June 30th, 2009
O framework MVC da Microsoft usa um determinado objeto para definir qual tipo de resultado/output a action executada deve retornar. São eles:
ContentResult – Pode ser usado para retornar textos simples.
EmptyResult – Esse serve para retornar resultados em branco, quando quiser que o output seja vazio.
HttpUnauthorizedResult – Usado quando o usuário não tem permissão para executar a action. Retorna o 401 como status da requisição.
JsonResult – Serializa um objeto em formato JSON, bom para ser usando em requisições AJAX.
RedirectResult – Resultado usado para redirecionamentos.
RedirectToRouteResult – Também usado para redirecionamentos, mas a URL está ligada a uma rota.
ViewResultBase – Classe abstrata, usada para renderizar HTMLs.
PartialViewResult – Estende ViewResultBase para renderizar as views e seus HTMLs.
BinaryResult – Classe abstrata usada para resultados binários.
BinaryStreamResult – Estende BinaryResult, pode ser usado para escrever imagens direto no stream do resutado.

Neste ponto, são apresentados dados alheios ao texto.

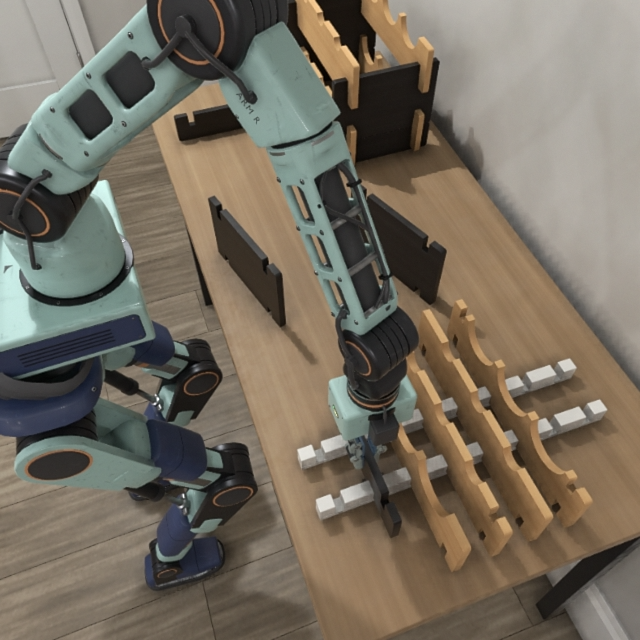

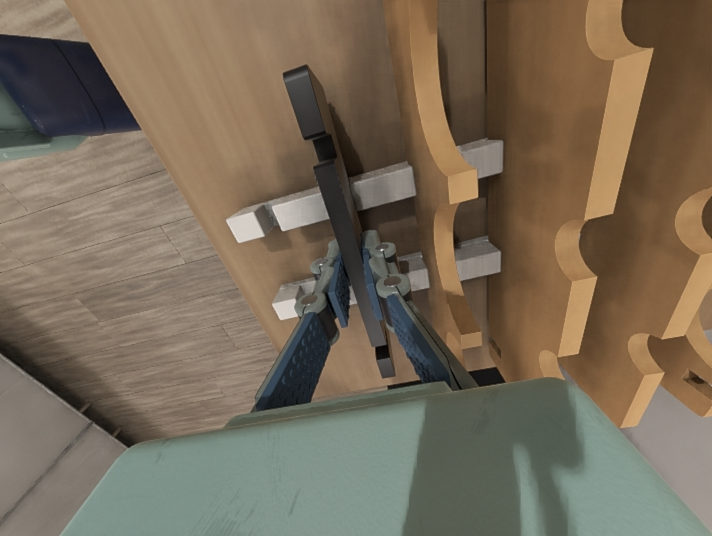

Porém, em alguns casos, retornar um texto simples, ou um JSON pequeninho, é meio chato. Considere o código abaixo:
JsonResult json = new JsonResult();
json.ContentType = "text/javascript";
json.Data = new { success = true };
return json;
Isso poderia ser mais simples não? Porém, a classe JsonResult, e nenhuma outra ActionResult aceita parâmetros no construtor. Por isso criei duas classes que podem ser usadas como ActionResult, para simplificar essa tarefa. Elas devem ser usadas assim:
return new SimpleResult("Hello World");
return new SimpleResult(1);
return new SimpleResult(1257.14);
return new SimpleResult(true);
e
return new SimpleJsonResult(new { success = true });
Pronto, agora é hora de refatorar código.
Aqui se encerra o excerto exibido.